Amazonオーディブル(以下、Audible)で6月30日から配信される『リボルバー』で朗読を担当した中谷美紀。ゴッホやゴーギャンの知られざる真実に迫る本作を朗読するにあたって、さまざまな美術館を訪れて彼らの本物の絵を鑑賞したという。その経験を重ねる中で芽生えた思いや収録時のエピソードについて中谷に話を聞いた。
原田マハ著『リボルバー』は、ゴッホが自殺に使用したとされる拳銃「リボルバー」を起点にストーリーが展開する、アート史上最大の謎に迫るミステリー小説。ゴッホとゴーギャンという、生前顧みられることのなかった孤高の画家たちのヴェールを剥がす物語を、中谷が朗読で表現する。

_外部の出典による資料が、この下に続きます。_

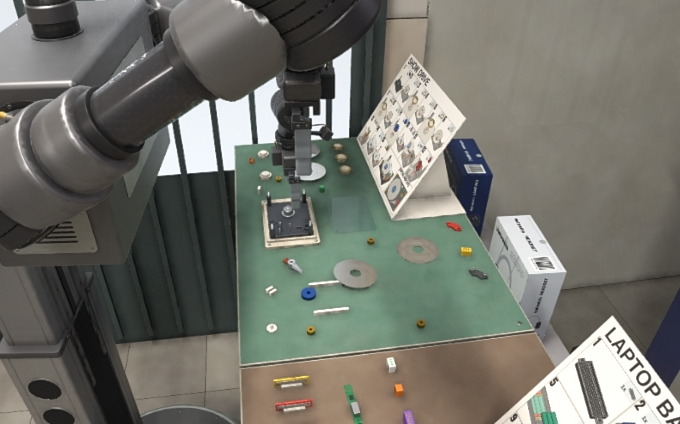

原田氏の小説が原作の映画『総理の夫』(2021)で主演を務めた中谷は、その縁で『リボルバー』出版の際にコメントを寄せたそうで、「素晴らしい本だなと思い、ゴッホやゴーギャンの世界を堪能させていただきました」と作品に魅了されたという。
Audibleのオファーを受けたのは1年以上前。「緻密に書かれた書籍だからこそ、簡単にはできないなと。声で演じ分けるというのは難しいと思ったので、しばらく逃げていました」と当時の心境を明かす。
そして、「どうしたらできるだろうか」と自分なりに方法を探して出た答えが、「ゴッホやゴーギャンの実際の絵に触れること」だった。それまでも、一鑑賞者として何度も見てきた作品を、画家本人の気持ちになって見つめる体験を重ねた。
オランダ国立美術館やパリのオルセー美術館、ニューヨーク近代美術館(MoMA)、さらにウィーンでも、本物のゴッホの作品を鑑賞し、「画家たちの筆に込められた思い、その声が聞こえてくるような体験を重ねるうちに、少しずつゴッホに近づけるような気がしてきました」と自身の中で変化があったという。
『リボルバー』の表紙にはゴッホが描いたひまわりが使用されているが、「15本の異なるひまわりがゴッホには人間に見えていたという視点で物語が描かれていて、多様性という視点でも絵を見るようになりました」と見方が変わったという。
また、ゴッホが描いた「ローヌ川の星月夜」からもゴッホの心境に近づける感覚があったと言い、「ゴッホの孤独感やエゴイスティックな一面、そして理知的な部分を、少しずつ心の中で積み重ねていきました」と語る。